Milkweed is the latest example of this response, according to Cornell research suggesting that the plant may be shifting away from elaborate defenses designed to thwart specialized caterpillars and toward a more general approach. Whereas in the past, milkweed plants focused on resisting predators, genetic analysis reveals that today’s plants are putting more effort into repairing themselves faster than caterpillars – particularly the monarch butterfly caterpillar – can eat them.
“An important question with co-evolution is, where does it end?” said Anurag Agrawal, Cornell associate professor of ecology and evolutionary biology and lead author of a paper on the subject in the current issue of the Proceedings of the National Academy of Sciences. “One answer is when it becomes too costly. Some plants seem to have shifted away from resisting herbivory (plant eating) and have taken that same energy and used it to repair themselves.” The paper is important because it sheds light on key theories of co-evolution, claiming that pressure by foraging insects makes plants diversify as they evolve new defensive strategies.
Milkweed species have evolved elaborate resistance strategies to fight off caterpillars that eat their leaves. These include hairs on their leaves, heart poisons called cardenolides in their tissues, and milky-white, toxic latex that pours from the plants’ tubes.
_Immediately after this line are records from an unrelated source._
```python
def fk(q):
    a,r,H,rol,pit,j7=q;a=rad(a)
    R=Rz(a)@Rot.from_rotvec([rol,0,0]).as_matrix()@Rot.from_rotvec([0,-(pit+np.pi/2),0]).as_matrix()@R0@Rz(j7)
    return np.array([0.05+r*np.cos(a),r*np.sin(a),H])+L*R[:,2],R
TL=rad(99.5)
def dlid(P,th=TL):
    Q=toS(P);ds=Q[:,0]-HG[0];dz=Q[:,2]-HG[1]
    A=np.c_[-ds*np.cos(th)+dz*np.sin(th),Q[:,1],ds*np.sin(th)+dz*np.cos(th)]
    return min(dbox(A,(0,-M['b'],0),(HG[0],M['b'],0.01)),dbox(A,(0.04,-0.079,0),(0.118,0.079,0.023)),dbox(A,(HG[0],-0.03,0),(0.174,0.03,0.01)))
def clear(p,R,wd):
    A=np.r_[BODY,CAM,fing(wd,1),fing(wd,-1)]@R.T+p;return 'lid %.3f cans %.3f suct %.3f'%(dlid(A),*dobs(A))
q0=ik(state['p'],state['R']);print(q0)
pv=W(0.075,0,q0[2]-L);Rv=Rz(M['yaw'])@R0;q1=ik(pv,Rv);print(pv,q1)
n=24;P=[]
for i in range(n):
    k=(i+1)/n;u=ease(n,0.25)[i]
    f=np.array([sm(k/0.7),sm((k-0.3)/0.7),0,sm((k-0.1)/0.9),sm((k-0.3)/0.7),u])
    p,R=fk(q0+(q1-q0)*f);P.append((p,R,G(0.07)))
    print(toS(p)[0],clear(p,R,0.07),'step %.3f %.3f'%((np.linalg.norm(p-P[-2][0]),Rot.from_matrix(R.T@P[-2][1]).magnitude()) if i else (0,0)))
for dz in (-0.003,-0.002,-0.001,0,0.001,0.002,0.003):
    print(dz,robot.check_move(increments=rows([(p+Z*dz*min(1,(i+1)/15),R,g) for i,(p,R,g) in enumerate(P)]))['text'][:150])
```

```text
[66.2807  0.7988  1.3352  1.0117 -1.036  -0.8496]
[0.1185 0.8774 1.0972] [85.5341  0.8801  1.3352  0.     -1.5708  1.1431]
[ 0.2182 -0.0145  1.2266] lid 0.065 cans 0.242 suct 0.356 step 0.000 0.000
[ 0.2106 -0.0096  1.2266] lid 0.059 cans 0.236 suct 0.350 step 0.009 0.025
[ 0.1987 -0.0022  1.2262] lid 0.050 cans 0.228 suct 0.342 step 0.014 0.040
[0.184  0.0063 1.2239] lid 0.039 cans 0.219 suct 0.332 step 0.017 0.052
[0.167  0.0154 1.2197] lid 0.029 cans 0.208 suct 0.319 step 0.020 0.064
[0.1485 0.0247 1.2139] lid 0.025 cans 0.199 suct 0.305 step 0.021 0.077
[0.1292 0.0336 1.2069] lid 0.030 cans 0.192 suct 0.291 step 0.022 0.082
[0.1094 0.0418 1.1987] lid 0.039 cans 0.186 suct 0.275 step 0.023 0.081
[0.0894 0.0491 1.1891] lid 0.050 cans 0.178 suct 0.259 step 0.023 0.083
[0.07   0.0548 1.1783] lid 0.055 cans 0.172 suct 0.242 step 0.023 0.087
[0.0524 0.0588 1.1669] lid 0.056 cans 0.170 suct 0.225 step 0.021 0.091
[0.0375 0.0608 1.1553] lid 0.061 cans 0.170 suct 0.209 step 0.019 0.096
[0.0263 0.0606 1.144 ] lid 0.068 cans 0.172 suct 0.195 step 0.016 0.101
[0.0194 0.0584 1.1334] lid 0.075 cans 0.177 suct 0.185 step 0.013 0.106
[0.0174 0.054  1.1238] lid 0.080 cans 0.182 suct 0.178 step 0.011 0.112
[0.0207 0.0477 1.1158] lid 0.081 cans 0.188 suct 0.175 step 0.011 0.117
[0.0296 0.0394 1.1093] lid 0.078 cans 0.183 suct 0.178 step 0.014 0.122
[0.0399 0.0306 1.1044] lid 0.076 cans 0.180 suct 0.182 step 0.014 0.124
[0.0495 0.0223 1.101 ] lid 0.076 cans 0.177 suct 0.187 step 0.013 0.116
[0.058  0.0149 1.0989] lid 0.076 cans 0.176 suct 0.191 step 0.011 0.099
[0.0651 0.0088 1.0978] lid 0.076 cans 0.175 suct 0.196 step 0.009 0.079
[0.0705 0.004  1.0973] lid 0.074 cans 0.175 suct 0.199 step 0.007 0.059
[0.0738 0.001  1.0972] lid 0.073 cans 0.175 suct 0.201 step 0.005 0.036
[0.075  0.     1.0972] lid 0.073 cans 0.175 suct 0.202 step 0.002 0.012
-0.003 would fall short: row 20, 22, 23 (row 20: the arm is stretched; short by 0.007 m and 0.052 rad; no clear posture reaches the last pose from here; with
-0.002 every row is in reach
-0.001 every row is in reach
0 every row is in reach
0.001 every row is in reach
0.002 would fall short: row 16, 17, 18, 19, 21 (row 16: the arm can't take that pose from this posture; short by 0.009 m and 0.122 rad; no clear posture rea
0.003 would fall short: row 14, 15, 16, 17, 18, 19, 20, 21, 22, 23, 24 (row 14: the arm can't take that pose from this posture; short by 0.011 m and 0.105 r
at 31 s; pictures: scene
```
A caterpillar’s bite into a milkweed leaf leads to a flood of latex that is “like getting a gallon of sticky paint thrown into your face,” said Agrawal.
Some caterpillars, in turn, have adapted by shaving the leaf or cutting a leaf’s veins in a circle and then eating in the middle where the latex doesn’t flow. Also, the monarch caterpillar has become immune to the cardenolides.
Agrawal and colleague Mark Fishbein, a Portland State University biologist, used DNA sequence data to study 38 species of milkweed. They found that milkweed’s three most important resistance traits (hairs, cardenolides, and latex) had declined in the more recently evolved species compared with the older species. These relative newcomers also demonstrated a greater ability to regrow.
Agrawal was surprised, he said, to find that the newer species plant had become more tolerant rather than more diverse in their defenses. The reason, he speculated, could be that, as its predators have become so specialized, the plant was better off choosing a new defensive tactic that tolerated and outgrew the herbivory damage instead of resisting it. It is unknown whether such strategies have also evolved in animals trying to evade parasites.
The findings address questions about plant evolution, biodiversity, and keystone species and may give plant scientists clues about profitable pest control strategies.